Once then studios were able to open back up in February, I got right back into teaching. I spend most of February and March just trying to get adjusted to my busier schedule. As the weather started getting better, I started running again, which my body was not happy with me at first. I had taken 4 months off during the winter, the first few runs were quite painful. But I was determined to push through that pain, regardless how bad it was, knowing it would get easier.
I saw an ad looking for cabaret and burlesque dancers as part of a new drag show in Niagara Falls that was going to be every Friday night. I thought I would audition and see what it was all about. The show was at Club Rouge, which which is a local strip club that has 2 levels, the girl dancers upstairs and the male dancers downstairs. This show was downstairs in the Peppermints club. It was my first time in the club so I had no idea what it was going to be like. I was planning on bringing in my own chair to audition with, but I was so nervous that I didn’t bring it in. I should have, as I used one of the club chairs and they were not stable enough to bee able to do the acro tricks on. There was a pole on the stage, so I used that as well when I auditioned. Everyone seemed impressed by my performance. I gave them my contact info and waited to hear back. I was super excited about this opportunity…being able to perform non stage agin (paid!) and meeting new people, things I haven’t been able to do for 2 years.

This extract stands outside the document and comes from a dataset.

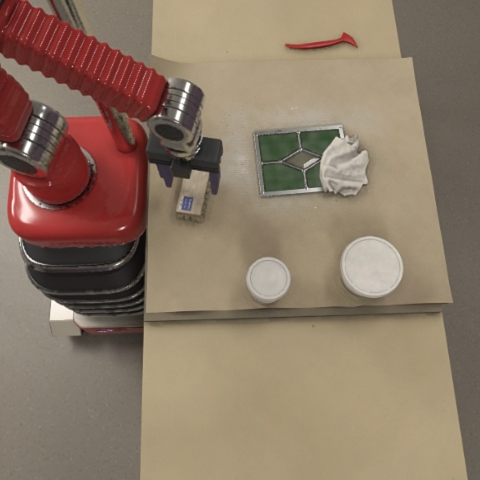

Weeks past and I didn’t hear back from anyone about the show. Then the communication was wishy-washy and confusing about what was happening. I lost hope for a while that this will happen. Then I had phone call confirming that I will be part of the show and outlining the details. I was pumped! I invited my co-workers and studio friends to the show.

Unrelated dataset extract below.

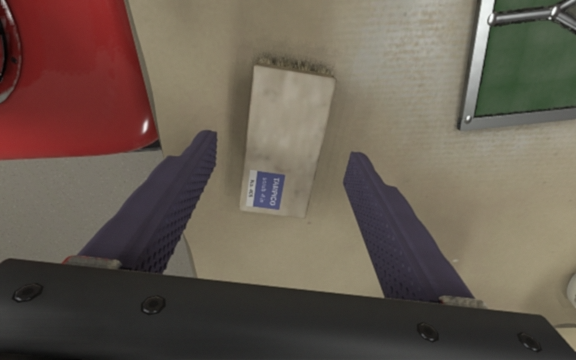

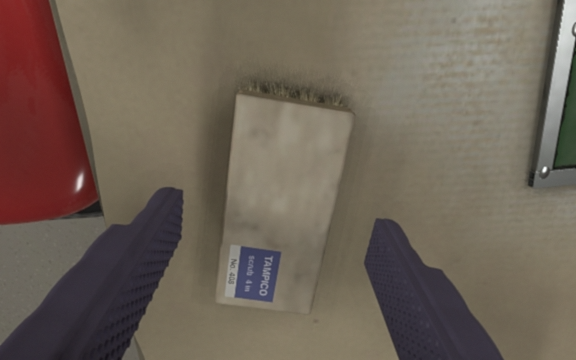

The week of the show, which was on Good Friday, my kids went to a sleepover and brought home Covid. They didn’t get too sick, but I was devastated that we spent 2 years being so careful to keep Covid out of our house, and then there we were after a sleepover. It was difficult to have to isolate from the kids but I was so worried that I would get Covid and would not be able to perform, I tested negative the morning of Good Friday, so I was good to perform!
During the afternoon, I was feeling a little off and lacking energy but I shrugged it off bad nerves, since I tested negative. I had spent the morning practicing my routines, as I was asked to have more of a choreographed routine prepared, verses the more freestyle I did the night before when I went to the club to practice. I freestyled during practice because I needed to get a better feel for the stage and pole (which is not a standard dance pole) before I choreographed routines. I arrived early, but really didn’t need to as there was no rehearsal before the show. The show itself, and was a bit of a mess. I was underwhelmed by the show and how I was pretty much ignored by one of the organizers. I had 2 routines, but only 1 was scheduled into the set list so I got penciled in last minute, being put closer the end of the show. The song for my second performance was completely wrong so I had to freestyle dance the best I could to an unknown song and scraping most of the routine that I planned.
The best part of the show is that a few of my co-workers and some of the girls from the studio came! I have very rarely had anyone come see me perform before so this made my heart so happy.
When I got home from the show, I did another Covid test as the little off feeling has gotten worse and I wasn’t feeling good. Positive. Fuck, here it is, I have the ‘vid and it’s Easter weekend. It hit me hard. It took all the straight to play Easter Bunny for the kids the Saturday night. I spent the Easter Sunday mostly in bed feeling like death, only able to muster enough energy to get up with the kids for their egg hunt, and then later for Easter dinner (which my husband have to make by himself) and I barely ate as I completely lost my appetite. I spent the majority of my 5 days off in bed, we had a snow storm that weekend so it was the perfect time to stay in bed. I was happy that I didn’t get anyone at work or the show sick though, I was so scared that I may have passed it on. Because I was so sick, I even had to delay our annual Easter photos a few days until I was well enough for photos.
After the show I communicated my feeling about the how the show went but the conversation didn’t go well and I will not be performing again at this show. It was their loss, as I sold quite a few tickets and all my friends said I had brought the better act to the show. I didn’t even get paid, despite selling more than enough tickets to pay what was agreed upon earlier. I was disappointed as I was hoping this would be an opportunity for self promotion and promotion of the studios, unfortunately I was told that this was not the venue for that despite the organizers self-promoting their own businesses and their sponsors. I was very let down of the whole experience, but I know my worth and I will not allow to be treated poorly.
After my 5 days, I went back to work but continued to have side effects from Covid for a month after. Extreme exhaustion, lack of appetite, prolonged headaches, muscle soreness were all symptoms I experienced. Every day I woke up, it was something different it seemed. I took that whole month off from running. I was so frustrated as just when I was feeling like a got one step ahead, physically back to where I was pre shutdowns, I took a giant step back.
When I did return to running, I found getting my cardio back took while. I found I was having a hard time breathing properly, which in turn my my running slower and overall more difficult. It has taken me a few solid weeks of running regularly to get back to feeing like where I was pre-covid.